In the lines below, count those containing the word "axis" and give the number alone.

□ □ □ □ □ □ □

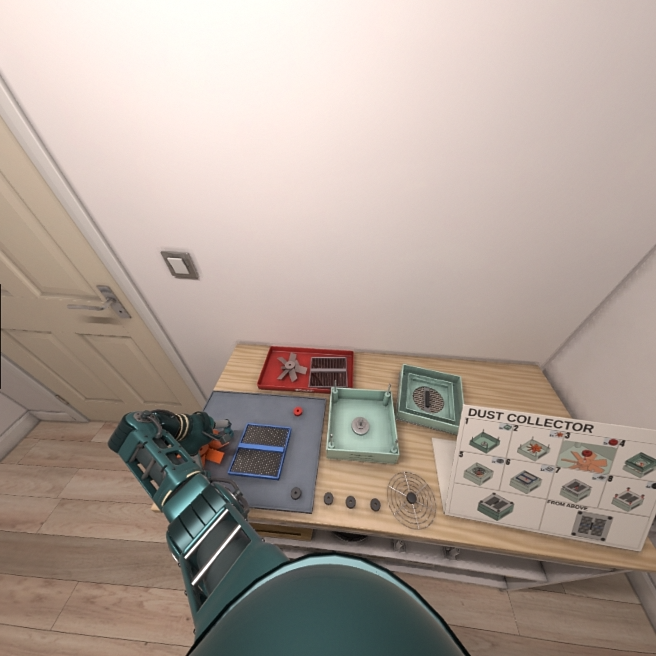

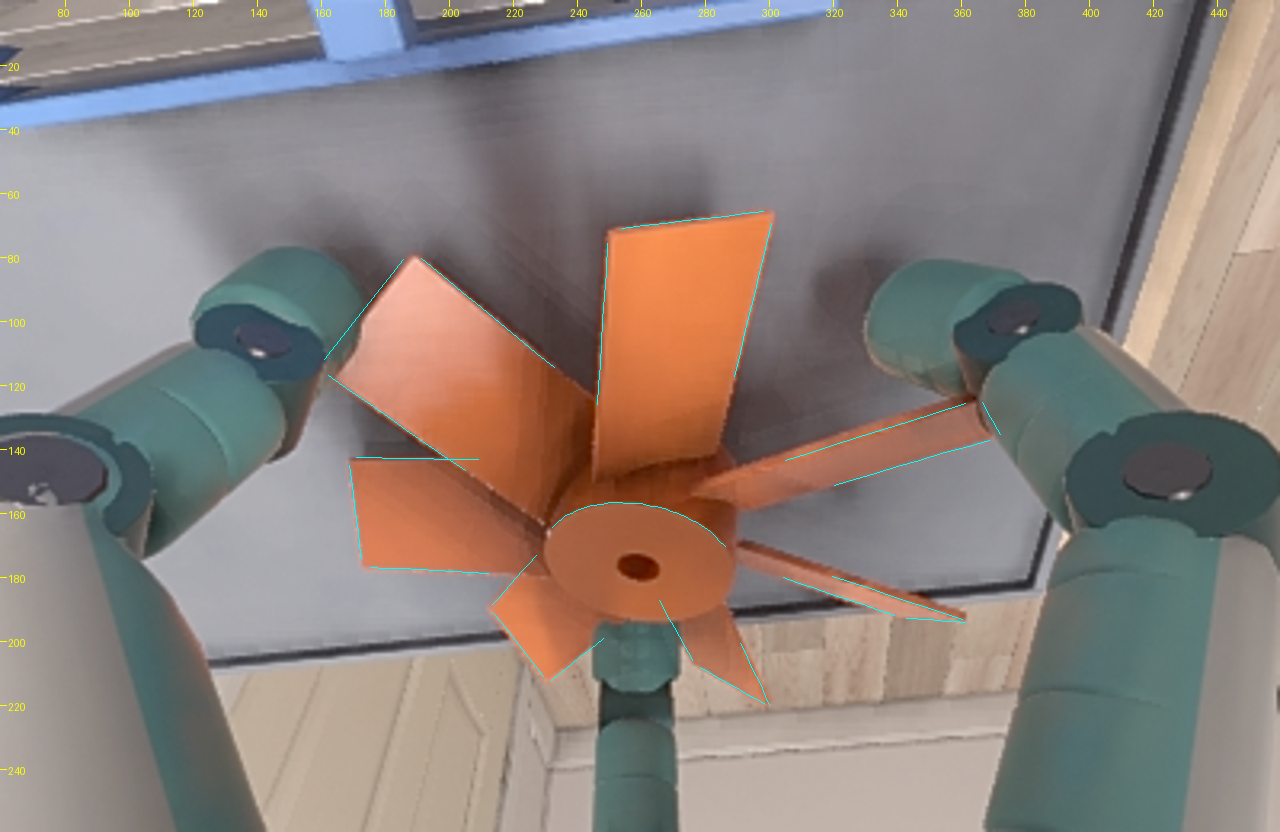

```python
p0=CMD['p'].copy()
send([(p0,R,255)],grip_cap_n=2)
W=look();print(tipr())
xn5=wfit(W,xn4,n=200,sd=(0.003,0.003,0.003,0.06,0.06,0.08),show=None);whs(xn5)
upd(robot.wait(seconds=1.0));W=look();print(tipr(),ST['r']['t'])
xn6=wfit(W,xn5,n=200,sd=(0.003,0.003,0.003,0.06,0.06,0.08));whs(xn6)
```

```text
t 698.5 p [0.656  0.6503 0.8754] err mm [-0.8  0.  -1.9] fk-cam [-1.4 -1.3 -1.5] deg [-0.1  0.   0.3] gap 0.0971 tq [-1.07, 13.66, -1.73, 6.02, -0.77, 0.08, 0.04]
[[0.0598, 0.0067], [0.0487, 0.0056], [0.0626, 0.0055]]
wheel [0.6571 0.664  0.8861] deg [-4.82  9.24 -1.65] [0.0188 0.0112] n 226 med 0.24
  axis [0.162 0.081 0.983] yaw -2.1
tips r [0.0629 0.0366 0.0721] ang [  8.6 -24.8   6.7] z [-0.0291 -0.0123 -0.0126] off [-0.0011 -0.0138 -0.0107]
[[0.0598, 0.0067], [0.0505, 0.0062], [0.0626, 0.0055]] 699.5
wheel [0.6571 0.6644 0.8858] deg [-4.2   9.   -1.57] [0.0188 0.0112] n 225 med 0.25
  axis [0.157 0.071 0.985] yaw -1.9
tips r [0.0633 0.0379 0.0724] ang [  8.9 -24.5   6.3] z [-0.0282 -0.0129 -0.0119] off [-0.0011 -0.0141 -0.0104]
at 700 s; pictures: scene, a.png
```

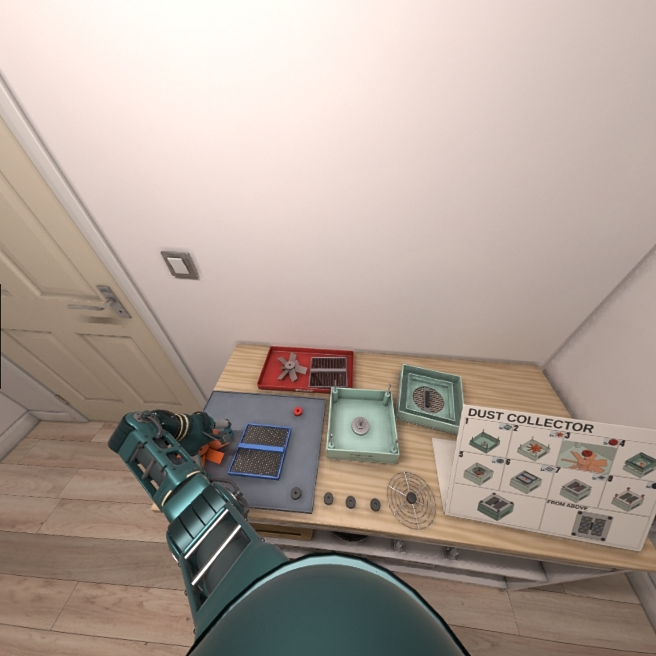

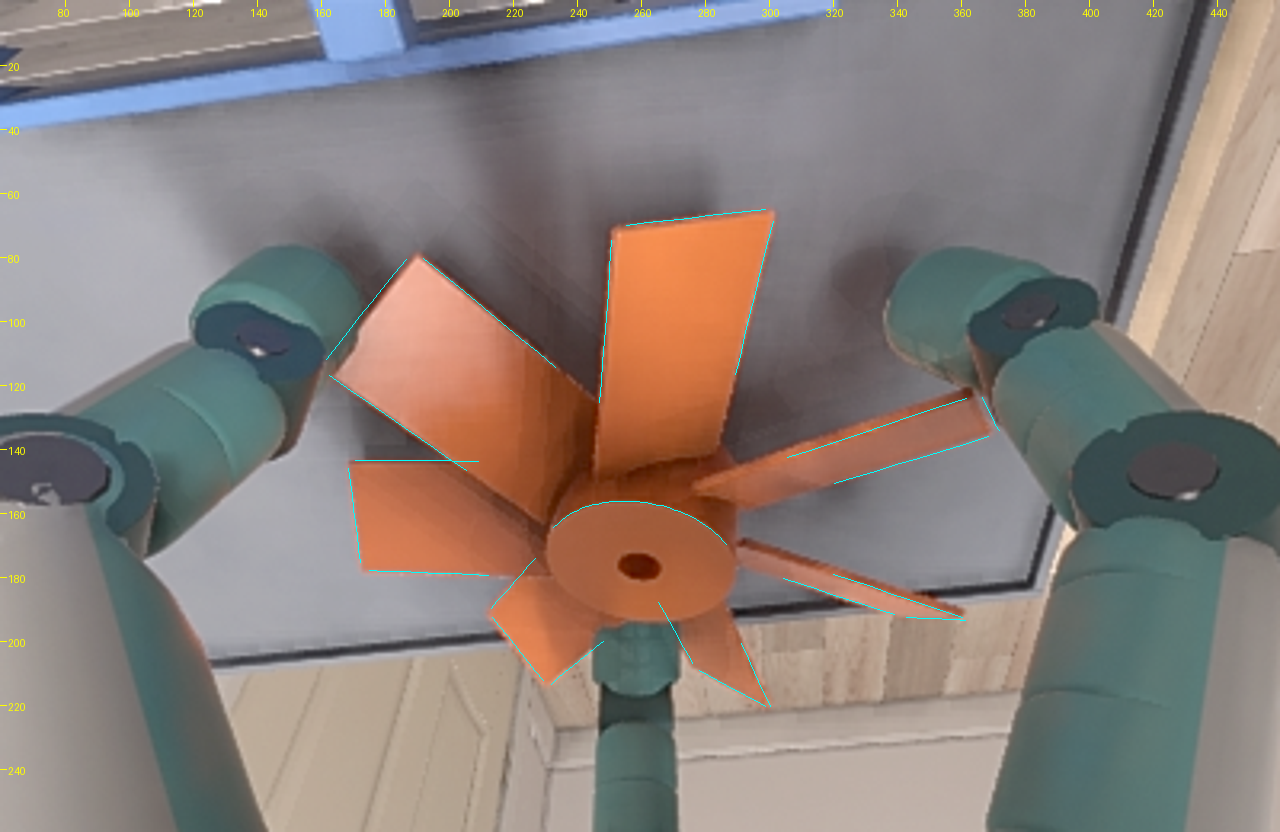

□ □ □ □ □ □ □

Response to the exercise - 2